Пропп был человеком необычайной доброты. Он никогда не позволял себе ни слова сказать про тех, кого он не любил и кто ему причинял много неприятностей. Даже в самых грубых статьях про него он пытался найти какой-то смысл. Ученики вспоминают также об удивительной предупредительности Проппа.
Я договорилась к 5 часам принести к нему на Марата рецензию на его статью «Ученые записки». В четыре часа в нашей квартире вдруг раздался звонок с черного хода. (В это время уже работал лифт и все ходили с парадной.) Муж открыл дверь и с удивлением увидел Владимира Яковлевича.
Я выбежала тоже: «Зачем же вы пришли, Владимир Яковлевич, я ведь сейчас к вам собиралась. К тому же лифт у нас теперь, а тут так высоко...» Он спокойно возразил: «Про лифт я не знал, а у нас раскопали весь двор и через канавы проложены такие ненадежные мостки, вот я и подумал, как вы пойдете в таком состоянии...» (я ждала второго ребенка).
Смерть такого Учителя тяжело пережили его ученики.
В августе 1970 года Владимир Яковлевич заболел на даче. Случился инфаркт. И вот он в больнице им. Ленина, в общей палате, где душной августовской ночью задыхаются сердечники, а форточку не открыть (веревка от фрамуги оторвана, надо залезть на стол, чтобы достать), санитарку не дозваться. И Владимир Яковлевич, сам с инфарктом, в первый День лезет на стол, чтобы дать струю воздуха тем, кто задыхается почти как символ...
Из больницы он скоро выписался, видимо, недолеченный, и попросился на дачу. Елизавета Яковлевна увезла его в Репино. Эта последняя неделя его жизни была счастливой. В своей записной книжке, с которой не расставался, он записал: «Радуюсь счастью бытия!»
Но на даче он простудился, и ангина вызвала третий инфаркт. Опять эта проклятая больница и смерть...
Некролог не хотели печатать (в итоге коротко напечатали в «Вечернем Ленинграде»). Место для могилы не давали и вряд ли вообще похоронили бы, если бы Г. П. Макогоненко не вспомнил бы, что отец одной его аспирантки — директор кладбища в Ленинграде. Дело решилось за час. Всех мучила мысль, что они не могут достойно похоронить ученого с мировым именем, не получившего не только почета, но и места для могилы.
Из писем Проппа
Но есть в Вашем плане и нечто совсем неосуществимое. Вы пишете: на этот год (т. е. аспирантский год, с 1 по 1 декабря) намечено подготовить одну статью к печати. Это я Вам никак не советую, это так скоро не выйдет, да и не надо. Печатать можно только совсем зрелое, продуманное и отработанное. Раньше третьего или, может быть, второго курса думать о печатании, по-моему, не следует.

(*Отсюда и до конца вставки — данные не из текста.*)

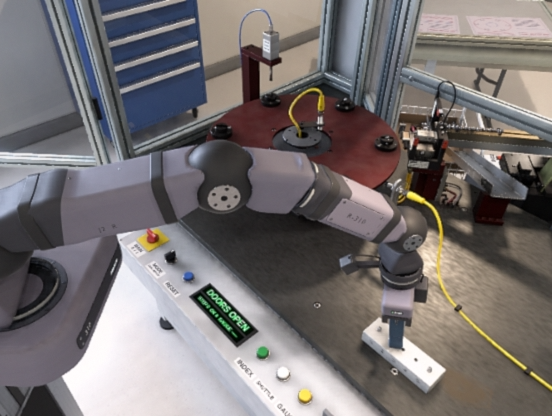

Учение требует всего человека.
Если бы Вам удалось вырваться и поработать здесь спокойно, как было бы хорошо!
Я немного вдумался в Вашу жизнь и нашел, что у Вас следующие нагрузки: 1. Малыш (персонально). 2. Дом. 3. Работа. 4. Диссертация. Каждой из этих нагрузок достаточно, чтобы заполнить жизнь. А значит, Вы живете сверхполной жизнью, и это лучше, чем размеренное спокойствие и безмятежное благополучие.
Ваша новая тема (имеются в виду предания) мне очень понравилась. Никто этим по-настоящему не занимался. Она связана с историей, причем не только с внешней, политической, но с внутренней историей народа. Историю надо знать хорошо в деталях, а Вы к этому имеете вкус. Я очень счастлив за Вас.